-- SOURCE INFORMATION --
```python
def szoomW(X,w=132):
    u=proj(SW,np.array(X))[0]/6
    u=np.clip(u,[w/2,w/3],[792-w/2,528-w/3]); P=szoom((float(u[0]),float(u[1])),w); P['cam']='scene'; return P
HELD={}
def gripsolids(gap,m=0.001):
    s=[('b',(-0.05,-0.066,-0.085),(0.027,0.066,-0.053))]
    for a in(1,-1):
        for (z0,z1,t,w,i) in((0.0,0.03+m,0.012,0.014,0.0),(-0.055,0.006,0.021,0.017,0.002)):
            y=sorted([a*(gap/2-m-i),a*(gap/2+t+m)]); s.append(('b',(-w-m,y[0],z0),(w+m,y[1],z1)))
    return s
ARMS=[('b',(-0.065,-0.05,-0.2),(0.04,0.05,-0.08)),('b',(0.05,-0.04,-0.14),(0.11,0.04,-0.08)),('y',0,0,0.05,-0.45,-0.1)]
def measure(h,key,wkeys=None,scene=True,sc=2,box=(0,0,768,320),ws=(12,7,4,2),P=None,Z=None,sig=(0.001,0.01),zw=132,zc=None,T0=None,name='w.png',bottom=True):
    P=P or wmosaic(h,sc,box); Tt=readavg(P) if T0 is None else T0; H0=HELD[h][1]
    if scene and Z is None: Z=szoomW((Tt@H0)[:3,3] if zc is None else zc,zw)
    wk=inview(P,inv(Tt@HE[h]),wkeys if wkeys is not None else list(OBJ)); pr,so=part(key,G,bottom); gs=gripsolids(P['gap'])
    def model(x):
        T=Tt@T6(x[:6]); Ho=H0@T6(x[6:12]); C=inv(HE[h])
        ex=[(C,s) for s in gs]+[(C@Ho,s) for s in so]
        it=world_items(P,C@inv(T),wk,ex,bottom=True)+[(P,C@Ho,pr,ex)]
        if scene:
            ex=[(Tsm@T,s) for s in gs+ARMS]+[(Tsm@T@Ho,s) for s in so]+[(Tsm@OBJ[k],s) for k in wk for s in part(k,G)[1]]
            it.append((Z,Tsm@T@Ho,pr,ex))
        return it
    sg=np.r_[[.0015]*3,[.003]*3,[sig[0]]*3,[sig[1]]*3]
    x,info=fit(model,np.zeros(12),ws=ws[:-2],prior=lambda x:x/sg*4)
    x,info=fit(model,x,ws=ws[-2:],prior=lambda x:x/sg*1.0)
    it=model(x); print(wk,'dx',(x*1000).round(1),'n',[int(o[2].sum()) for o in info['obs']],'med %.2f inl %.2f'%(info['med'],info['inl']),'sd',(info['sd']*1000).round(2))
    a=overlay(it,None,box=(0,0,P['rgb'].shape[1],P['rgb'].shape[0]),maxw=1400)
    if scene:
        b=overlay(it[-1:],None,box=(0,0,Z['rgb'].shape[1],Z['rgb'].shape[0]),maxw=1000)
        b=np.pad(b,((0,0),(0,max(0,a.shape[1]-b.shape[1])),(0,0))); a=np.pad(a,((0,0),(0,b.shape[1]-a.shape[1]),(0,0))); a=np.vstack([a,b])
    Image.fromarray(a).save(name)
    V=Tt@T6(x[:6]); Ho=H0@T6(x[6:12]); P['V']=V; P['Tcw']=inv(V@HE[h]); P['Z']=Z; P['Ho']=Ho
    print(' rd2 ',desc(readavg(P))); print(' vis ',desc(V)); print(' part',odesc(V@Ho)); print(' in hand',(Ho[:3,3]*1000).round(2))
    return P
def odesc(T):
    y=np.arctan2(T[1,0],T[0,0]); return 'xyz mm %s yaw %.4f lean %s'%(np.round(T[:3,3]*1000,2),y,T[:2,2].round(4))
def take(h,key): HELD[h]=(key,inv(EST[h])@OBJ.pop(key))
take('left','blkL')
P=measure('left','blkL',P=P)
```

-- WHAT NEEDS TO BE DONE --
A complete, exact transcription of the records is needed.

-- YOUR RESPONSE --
```python
def szoomW(X,w=132):
    u=proj(SW,np.array(X))[0]/6
    u=np.clip(u,[w/2,w/3],[792-w/2,528-w/3]); P=szoom((float(u[0]),float(u[1])),w); P['cam']='scene'; return P
HELD={}
def gripsolids(gap,m=0.001):
    s=[('b',(-0.05,-0.066,-0.085),(0.027,0.066,-0.053))]
    for a in(1,-1):
        for (z0,z1,t,w,i) in((0.0,0.03+m,0.012,0.014,0.0),(-0.055,0.006,0.021,0.017,0.002)):
            y=sorted([a*(gap/2-m-i),a*(gap/2+t+m)]); s.append(('b',(-w-m,y[0],z0),(w+m,y[1],z1)))
    return s
ARMS=[('b',(-0.065,-0.05,-0.2),(0.04,0.05,-0.08)),('b',(0.05,-0.04,-0.14),(0.11,0.04,-0.08)),('y',0,0,0.05,-0.45,-0.1)]
def measure(h,key,wkeys=None,scene=True,sc=2,box=(0,0,768,320),ws=(12,7,4,2),P=None,Z=None,sig=(0.001,0.01),zw=132,zc=None,T0=None,name='w.png',bottom=True):
    P=P or wmosaic(h,sc,box); Tt=readavg(P) if T0 is None else T0; H0=HELD[h][1]
    if scene and Z is None: Z=szoomW((Tt@H0)[:3,3] if zc is None else zc,zw)
    wk=inview(P,inv(Tt@HE[h]),wkeys if wkeys is not None else list(OBJ)); pr,so=part(key,G,bottom); gs=gripsolids(P['gap'])
    def model(x):
        T=Tt@T6(x[:6]); Ho=H0@T6(x[6:12]); C=inv(HE[h])
        ex=[(C,s) for s in gs]+[(C@Ho,s) for s in so]
        it=world_items(P,C@inv(T),wk,ex,bottom=True)+[(P,C@Ho,pr,ex)]
        if scene:
            ex=[(Tsm@T,s) for s in gs+ARMS]+[(Tsm@T@Ho,s) for s in so]+[(Tsm@OBJ[k],s) for k in wk for s in part(k,G)[1]]
            it.append((Z,Tsm@T@Ho,pr,ex))
        return it
    sg=np.r_[[.0015]*3,[.003]*3,[sig[0]]*3,[sig[1]]*3]
    x,info=fit(model,np.zeros(12),ws=ws[:-2],prior=lambda x:x/sg*4)
    x,info=fit(model,x,ws=ws[-2:],prior=lambda x:x/sg*1.0)
    it=model(x); print(wk,'dx',(x*1000).round(1),'n',[int(o[2].sum()) for o in info['obs']],'med %.2f inl %.2f'%(info['med'],info['inl']),'sd',(info['sd']*1000).round(2))
    a=overlay(it,None,box=(0,0,P['rgb'].shape[1],P['rgb'].shape[0]),maxw=1400)
    if scene:
        b=overlay(it[-1:],None,box=(0,0,Z['rgb'].shape[1],Z['rgb'].shape[0]),maxw=1000)
        b=np.pad(b,((0,0),(0,max(0,a.shape[1]-b.shape[1])),(0,0))); a=np.pad(a,((0,0),(0,b.shape[1]-a.shape[1]),(0,0))); a=np.vstack([a,b])
    Image.fromarray(a).save(name)
    V=Tt@T6(x[:6]); Ho=H0@T6(x[6:12]); P['V']=V; P['Tcw']=inv(V@HE[h]); P['Z']=Z; P['Ho']=Ho
    print(' rd2 ',desc(readavg(P))); print(' vis ',desc(V)); print(' part',odesc(V@Ho)); print(' in hand',(Ho[:3,3]*1000).round(2))
    return P
def odesc(T):
    y=np.arctan2(T[1,0],T[0,0]); return 'xyz mm %s yaw %.4f lean %s'%(np.round(T[:3,3]*1000,2),y,T[:2,2].round(4))
def take(h,key): HELD[h]=(key,inv(EST[h])@OBJ.pop(key))
take('left','blkL')
P=measure('left','blkL',P=P)
```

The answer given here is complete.